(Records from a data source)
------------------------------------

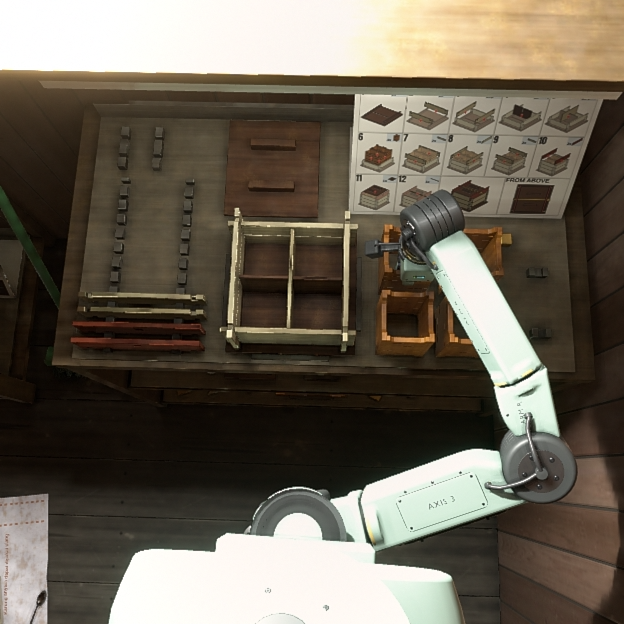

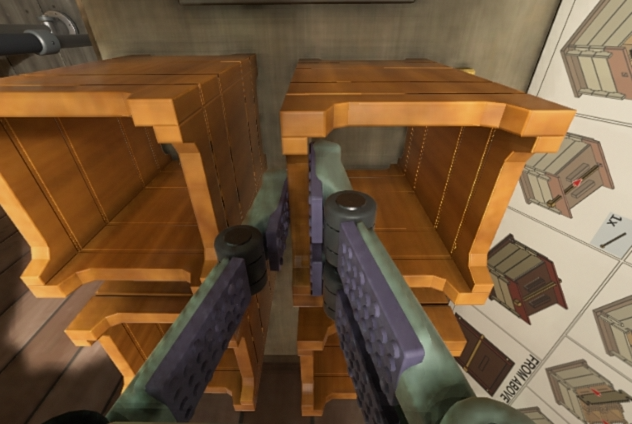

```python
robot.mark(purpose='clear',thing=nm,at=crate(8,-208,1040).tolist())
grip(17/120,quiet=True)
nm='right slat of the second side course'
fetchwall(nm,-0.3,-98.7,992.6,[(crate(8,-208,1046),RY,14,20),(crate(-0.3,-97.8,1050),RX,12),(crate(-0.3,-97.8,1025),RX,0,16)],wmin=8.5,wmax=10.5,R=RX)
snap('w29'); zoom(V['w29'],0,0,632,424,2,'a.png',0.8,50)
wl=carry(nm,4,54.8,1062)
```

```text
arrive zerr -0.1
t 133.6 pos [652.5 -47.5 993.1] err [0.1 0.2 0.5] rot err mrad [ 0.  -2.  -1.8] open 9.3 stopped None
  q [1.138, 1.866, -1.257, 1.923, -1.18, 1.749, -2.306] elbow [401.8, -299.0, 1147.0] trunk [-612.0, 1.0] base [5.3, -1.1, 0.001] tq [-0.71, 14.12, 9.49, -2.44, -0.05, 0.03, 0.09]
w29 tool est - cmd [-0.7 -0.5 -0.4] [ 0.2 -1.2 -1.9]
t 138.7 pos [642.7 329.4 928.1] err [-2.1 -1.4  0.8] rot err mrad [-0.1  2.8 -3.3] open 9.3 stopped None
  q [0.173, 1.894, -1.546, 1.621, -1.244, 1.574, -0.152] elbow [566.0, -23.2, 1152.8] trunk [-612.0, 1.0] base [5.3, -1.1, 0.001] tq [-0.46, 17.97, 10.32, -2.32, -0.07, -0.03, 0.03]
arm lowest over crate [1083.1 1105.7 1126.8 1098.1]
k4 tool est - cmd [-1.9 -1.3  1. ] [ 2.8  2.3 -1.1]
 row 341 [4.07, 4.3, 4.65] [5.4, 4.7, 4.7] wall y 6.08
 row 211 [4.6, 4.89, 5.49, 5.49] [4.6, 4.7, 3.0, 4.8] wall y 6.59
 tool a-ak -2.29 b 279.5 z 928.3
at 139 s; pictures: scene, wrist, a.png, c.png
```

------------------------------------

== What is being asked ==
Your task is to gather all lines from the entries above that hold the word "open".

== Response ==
t 133.6 pos [652.5 -47.5 993.1] err [0.1 0.2 0.5] rot err mrad [ 0.  -2.  -1.8] open 9.3 stopped None
t 138.7 pos [642.7 329.4 928.1] err [-2.1 -1.4  0.8] rot err mrad [-0.1  2.8 -3.3] open 9.3 stopped None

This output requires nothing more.